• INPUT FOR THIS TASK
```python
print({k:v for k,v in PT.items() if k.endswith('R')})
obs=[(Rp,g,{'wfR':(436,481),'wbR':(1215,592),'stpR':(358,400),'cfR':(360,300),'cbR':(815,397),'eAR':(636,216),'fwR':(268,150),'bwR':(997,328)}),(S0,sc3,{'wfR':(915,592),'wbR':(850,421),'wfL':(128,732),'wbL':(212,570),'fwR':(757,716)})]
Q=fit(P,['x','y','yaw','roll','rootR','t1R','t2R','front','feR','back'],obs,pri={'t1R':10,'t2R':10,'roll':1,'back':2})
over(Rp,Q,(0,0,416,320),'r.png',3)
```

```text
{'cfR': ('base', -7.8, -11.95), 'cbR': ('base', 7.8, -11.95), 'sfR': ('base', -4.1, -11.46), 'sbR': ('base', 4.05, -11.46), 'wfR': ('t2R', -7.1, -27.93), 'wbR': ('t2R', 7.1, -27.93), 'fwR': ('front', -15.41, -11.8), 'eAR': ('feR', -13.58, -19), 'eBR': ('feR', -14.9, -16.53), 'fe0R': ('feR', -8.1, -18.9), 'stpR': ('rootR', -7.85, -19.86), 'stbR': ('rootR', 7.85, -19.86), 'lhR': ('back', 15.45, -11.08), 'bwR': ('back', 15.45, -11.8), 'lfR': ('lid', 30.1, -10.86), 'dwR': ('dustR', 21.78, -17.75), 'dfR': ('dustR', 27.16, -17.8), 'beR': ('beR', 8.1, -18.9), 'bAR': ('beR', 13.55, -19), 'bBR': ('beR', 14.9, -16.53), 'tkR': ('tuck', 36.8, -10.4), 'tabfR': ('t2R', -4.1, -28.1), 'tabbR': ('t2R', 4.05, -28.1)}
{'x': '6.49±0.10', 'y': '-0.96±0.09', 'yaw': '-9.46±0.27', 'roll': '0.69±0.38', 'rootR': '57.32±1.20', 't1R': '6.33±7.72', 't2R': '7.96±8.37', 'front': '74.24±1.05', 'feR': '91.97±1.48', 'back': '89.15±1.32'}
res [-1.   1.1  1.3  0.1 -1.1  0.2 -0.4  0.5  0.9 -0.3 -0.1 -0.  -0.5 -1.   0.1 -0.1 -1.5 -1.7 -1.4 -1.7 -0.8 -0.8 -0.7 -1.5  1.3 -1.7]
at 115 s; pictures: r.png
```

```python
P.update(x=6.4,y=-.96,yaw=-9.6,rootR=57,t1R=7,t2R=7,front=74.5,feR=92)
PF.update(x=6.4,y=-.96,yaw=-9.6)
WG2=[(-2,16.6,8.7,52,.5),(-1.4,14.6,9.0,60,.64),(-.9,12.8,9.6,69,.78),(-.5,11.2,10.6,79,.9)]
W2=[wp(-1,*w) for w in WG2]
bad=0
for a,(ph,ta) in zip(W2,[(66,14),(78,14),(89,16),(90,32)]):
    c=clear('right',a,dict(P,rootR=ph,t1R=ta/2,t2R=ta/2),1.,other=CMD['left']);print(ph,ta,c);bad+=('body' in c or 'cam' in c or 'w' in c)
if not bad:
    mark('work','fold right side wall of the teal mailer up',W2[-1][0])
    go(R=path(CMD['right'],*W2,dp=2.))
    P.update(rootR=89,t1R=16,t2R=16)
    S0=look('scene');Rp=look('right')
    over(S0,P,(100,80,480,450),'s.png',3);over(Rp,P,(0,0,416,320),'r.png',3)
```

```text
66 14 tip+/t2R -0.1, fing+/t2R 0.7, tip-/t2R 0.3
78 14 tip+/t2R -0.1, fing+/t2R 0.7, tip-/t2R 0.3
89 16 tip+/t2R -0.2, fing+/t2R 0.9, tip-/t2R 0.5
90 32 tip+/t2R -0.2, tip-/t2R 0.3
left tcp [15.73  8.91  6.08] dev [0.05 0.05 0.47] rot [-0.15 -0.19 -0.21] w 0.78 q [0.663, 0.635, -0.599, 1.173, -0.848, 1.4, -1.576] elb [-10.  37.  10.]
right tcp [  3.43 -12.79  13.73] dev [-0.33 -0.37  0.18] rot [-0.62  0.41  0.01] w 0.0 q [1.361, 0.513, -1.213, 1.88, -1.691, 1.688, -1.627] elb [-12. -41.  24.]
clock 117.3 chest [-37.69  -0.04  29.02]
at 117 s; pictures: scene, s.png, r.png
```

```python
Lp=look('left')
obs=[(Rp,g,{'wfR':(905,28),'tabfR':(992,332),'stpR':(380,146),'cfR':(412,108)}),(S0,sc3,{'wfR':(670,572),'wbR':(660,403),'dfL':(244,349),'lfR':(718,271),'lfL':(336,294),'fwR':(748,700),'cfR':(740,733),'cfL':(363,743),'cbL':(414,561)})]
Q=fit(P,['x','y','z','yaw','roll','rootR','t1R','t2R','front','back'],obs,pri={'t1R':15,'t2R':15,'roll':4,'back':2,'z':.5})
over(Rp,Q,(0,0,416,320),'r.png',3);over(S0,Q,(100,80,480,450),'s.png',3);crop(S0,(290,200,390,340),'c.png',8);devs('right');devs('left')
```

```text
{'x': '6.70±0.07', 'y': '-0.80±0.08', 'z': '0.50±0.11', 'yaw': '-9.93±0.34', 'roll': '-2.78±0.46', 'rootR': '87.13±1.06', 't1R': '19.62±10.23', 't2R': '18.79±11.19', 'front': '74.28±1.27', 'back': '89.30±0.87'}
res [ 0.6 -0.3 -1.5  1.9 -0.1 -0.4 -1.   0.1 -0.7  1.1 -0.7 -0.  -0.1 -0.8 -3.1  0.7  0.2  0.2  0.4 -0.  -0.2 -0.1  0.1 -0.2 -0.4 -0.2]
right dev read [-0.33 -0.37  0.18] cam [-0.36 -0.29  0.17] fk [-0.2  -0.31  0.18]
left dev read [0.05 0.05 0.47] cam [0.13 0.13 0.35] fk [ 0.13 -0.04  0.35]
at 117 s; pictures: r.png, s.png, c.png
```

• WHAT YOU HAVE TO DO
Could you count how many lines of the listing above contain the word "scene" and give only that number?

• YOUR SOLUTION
2